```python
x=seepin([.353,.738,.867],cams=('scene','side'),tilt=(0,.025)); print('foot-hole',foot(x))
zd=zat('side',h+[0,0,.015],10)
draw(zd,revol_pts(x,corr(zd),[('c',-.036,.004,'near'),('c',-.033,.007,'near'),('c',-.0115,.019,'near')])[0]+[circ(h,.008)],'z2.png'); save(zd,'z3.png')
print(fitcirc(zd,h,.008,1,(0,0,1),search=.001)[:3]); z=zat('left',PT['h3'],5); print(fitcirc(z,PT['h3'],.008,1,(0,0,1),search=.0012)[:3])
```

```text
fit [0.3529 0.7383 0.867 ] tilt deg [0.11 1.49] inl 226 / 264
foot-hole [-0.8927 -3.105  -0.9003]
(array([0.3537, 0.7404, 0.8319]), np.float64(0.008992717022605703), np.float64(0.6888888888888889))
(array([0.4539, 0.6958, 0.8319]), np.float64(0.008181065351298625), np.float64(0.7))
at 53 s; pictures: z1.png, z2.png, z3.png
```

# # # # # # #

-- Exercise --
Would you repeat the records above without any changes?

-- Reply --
```python
x=seepin([.353,.738,.867],cams=('scene','side'),tilt=(0,.025)); print('foot-hole',foot(x))
zd=zat('side',h+[0,0,.015],10)
draw(zd,revol_pts(x,corr(zd),[('c',-.036,.004,'near'),('c',-.033,.007,'near'),('c',-.0115,.019,'near')])[0]+[circ(h,.008)],'z2.png'); save(zd,'z3.png')
print(fitcirc(zd,h,.008,1,(0,0,1),search=.001)[:3]); z=zat('left',PT['h3'],5); print(fitcirc(z,PT['h3'],.008,1,(0,0,1),search=.0012)[:3])
```

```text
fit [0.3529 0.7383 0.867 ] tilt deg [0.11 1.49] inl 226 / 264
foot-hole [-0.8927 -3.105  -0.9003]
(array([0.3537, 0.7404, 0.8319]), np.float64(0.008992717022605703), np.float64(0.6888888888888889))
(array([0.4539, 0.6958, 0.8319]), np.float64(0.008181065351298625), np.float64(0.7))
at 53 s; pictures: z1.png, z2.png, z3.png
```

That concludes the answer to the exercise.